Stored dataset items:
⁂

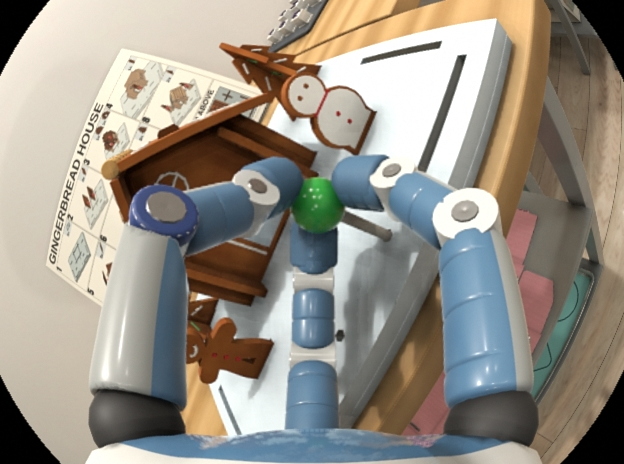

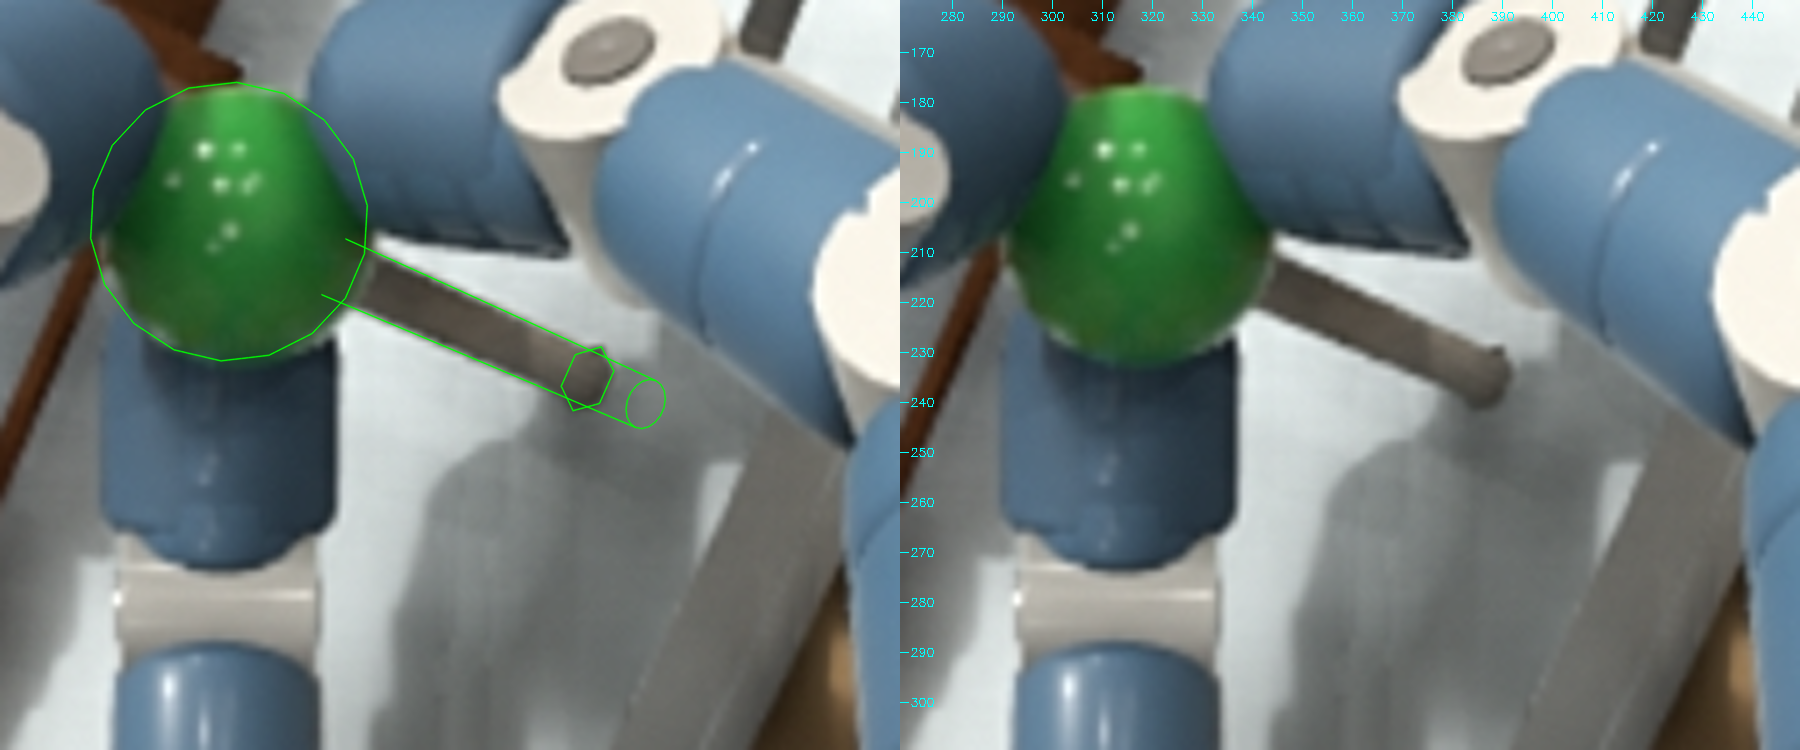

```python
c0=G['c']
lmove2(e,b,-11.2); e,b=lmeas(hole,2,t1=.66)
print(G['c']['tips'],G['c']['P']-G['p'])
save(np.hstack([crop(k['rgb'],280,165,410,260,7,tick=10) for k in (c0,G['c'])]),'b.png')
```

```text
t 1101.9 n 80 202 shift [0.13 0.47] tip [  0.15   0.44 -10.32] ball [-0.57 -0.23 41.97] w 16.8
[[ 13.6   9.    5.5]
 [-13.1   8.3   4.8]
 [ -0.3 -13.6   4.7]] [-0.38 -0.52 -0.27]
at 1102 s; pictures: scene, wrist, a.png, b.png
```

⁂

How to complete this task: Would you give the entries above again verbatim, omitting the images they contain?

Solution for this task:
```python
c0=G['c']
lmove2(e,b,-11.2); e,b=lmeas(hole,2,t1=.66)
print(G['c']['tips'],G['c']['P']-G['p'])
save(np.hstack([crop(k['rgb'],280,165,410,260,7,tick=10) for k in (c0,G['c'])]),'b.png')
```

```text
t 1101.9 n 80 202 shift [0.13 0.47] tip [  0.15   0.44 -10.32] ball [-0.57 -0.23 41.97] w 16.8
[[ 13.6   9.    5.5]
 [-13.1   8.3   4.8]
 [ -0.3 -13.6   4.7]] [-0.38 -0.52 -0.27]
at 1102 s; pictures: scene, wrist, a.png, b.png
```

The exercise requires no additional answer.